Nathalie Cabrol é diretora do Carl Sagan Center for Research, parte do SETI Institute em Mountain View, Califórnia. SETI significa a busca por inteligência extraterrestre. Portanto, não deve ser surpresa que um comentário de Cabrol – publicado em 16 de março de 2021 na revista Nature Astronomy – desafie as suposições de alguns cientistas sobre a vida em Marte hoje. Cabrol argumenta que a vida microbiana pode estar espalhada em Marte, embora nós, terráqueos, ainda não a tenhamos encontrado. Seu argumento é que – nos últimos 4 bilhões de anos – a vida microbiana marciana pode ter migrado para o subsolo. Nesse caso, aterrissagens como o Perseverance e o rover da missão Tianwen-1 da China – junto com futuras missões humanas a Marte – podem de fato encontrar vida no Marte moderno.
O estudo de Cabrol de uma possível biosfera – uma região de suporte de vida em Marte moderno – decorre de seus estudos sobre a vida em alguns dos ambientes mais hostis da Terra. Durante décadas, os cientistas estudaram o que chamam de análogos de Marte, lugares na Terra que se aproximam o máximo possível das condições de Marte, que é um mundo frio, seco e desértico.
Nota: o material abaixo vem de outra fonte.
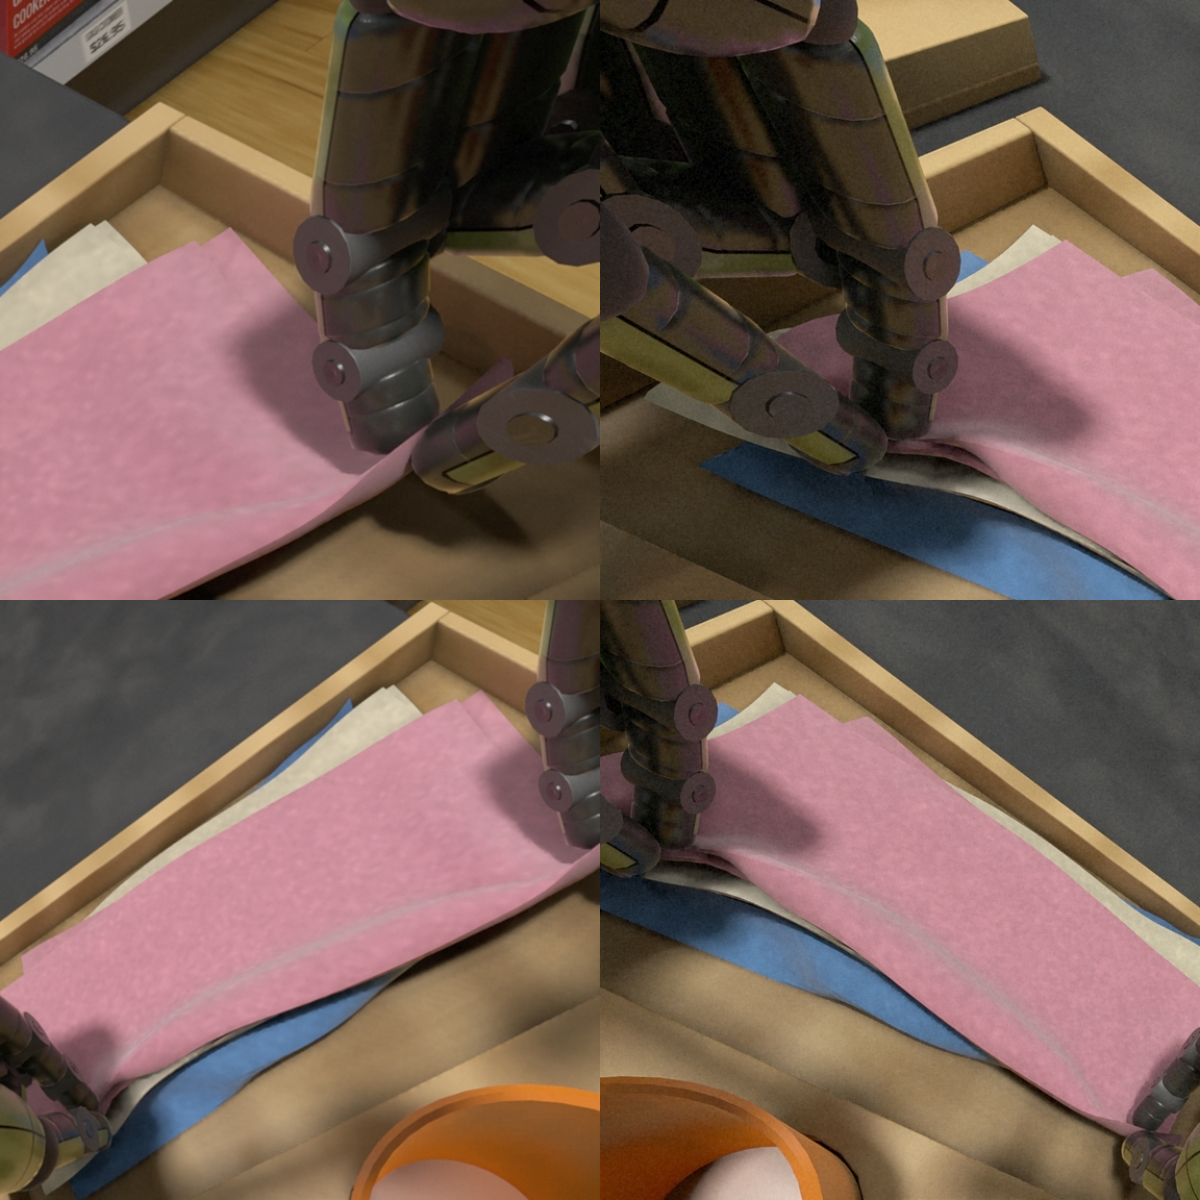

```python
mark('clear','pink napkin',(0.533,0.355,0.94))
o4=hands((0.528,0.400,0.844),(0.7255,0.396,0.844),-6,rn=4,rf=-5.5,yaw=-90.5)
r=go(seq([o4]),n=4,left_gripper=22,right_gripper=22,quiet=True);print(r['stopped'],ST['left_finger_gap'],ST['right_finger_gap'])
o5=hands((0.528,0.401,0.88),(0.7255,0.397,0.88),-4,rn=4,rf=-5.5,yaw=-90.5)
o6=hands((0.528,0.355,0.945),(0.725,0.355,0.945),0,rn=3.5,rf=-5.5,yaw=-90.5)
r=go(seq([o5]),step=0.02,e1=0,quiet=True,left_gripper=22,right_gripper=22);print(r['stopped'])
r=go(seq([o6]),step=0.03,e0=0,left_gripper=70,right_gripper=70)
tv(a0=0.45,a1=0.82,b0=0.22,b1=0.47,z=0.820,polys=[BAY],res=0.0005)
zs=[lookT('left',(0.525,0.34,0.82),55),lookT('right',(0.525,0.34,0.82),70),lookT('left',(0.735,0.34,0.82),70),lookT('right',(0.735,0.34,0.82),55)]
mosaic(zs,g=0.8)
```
A Antártica, por exemplo, foi estudada como um análogo de Marte, assim como os ambientes extremos no altiplano chileno, que é a área onde os Andes são mais largos e é a área mais extensa de planalto na Terra fora do Tibete. Com essa experiência, ela aprendeu que uma paisagem que parece morta pode sustentar a vida:
Você pode andar na mesma paisagem por quilômetros e não encontrar nada. Então, talvez porque a inclinação muda em uma fração de grau, a textura ou a mineralogia do solo é diferente porque há mais proteção contra os raios ultravioleta, de repente, a vida está aqui.
O que importa em mundos extremos para encontrar vida é entender os padrões resultantes dessas interações.
É claro que a vida terrena depende da água e, portanto, a água é um fator importante a se considerar ao procurar a vida como a conhecemos em qualquer outro planeta. Mas Cabrol observa que, além da água, o que mais importa na busca por vida em Marte é:
– Como fatores ambientais extremos, como uma atmosfera fina, radiação UV, salinidade, aridez, flutuações de temperatura e muitos mais interagem entre si, não apenas a água.
Seguir a água é bom. Seguir os padrões é melhor.
De acordo com Cabrol, é a interação que:
… desbloqueia a distribuição e abundância da vida nessas paisagens. Isso não torna necessariamente mais fácil de encontrar, já que os últimos refúgios para micróbios em ambientes extremos podem estar na escala micro a nano dentro das rachaduras nos cristais. Por outro lado, observações feitas em análogos terrestres sugerem que essas interações expandem consideravelmente o território potencial para a vida moderna em Marte e podem trazê-lo para mais perto da superfície do que há muito tempo se teorizava.
Cabrol acredita que encontrar vida em Marte hoje está ligado ao que aconteceu no planeta no passado. Ela olha para o período de 4 bilhões de anos como um continuum de como a vida pode ter migrado de uma região para outra. Embora seja importante olhar onde a vida poderia sobreviver hoje, ela disse, também é importante entender como ela pode ter se dispersado e se adaptado ao longo de toda a história do planeta. Cerca de 3,6 bilhões de anos atrás, rios, oceanos, vento e tempestades de poeira poderiam ter espalhado vida microbiana para qualquer lugar do globo vermelho. Cabrol disse:
Os mecanismos de dispersão ainda existem hoje e conectam o interior profundo à subsuperfície.
Enquanto à primeira vista Marte pode parecer um mundo morto, a vida pode estar em qualquer lugar que olhemos. Com as missões humanas a Marte em fase de planejamento, Cabrol vê um prazo iminente para que recuperemos amostras imaculadas de Marte.
Resumindo: Nathalie Cabrol da SETI acredita que existe uma biosfera generalizada em Marte que migrou para o subsolo nos últimos bilhões de anos.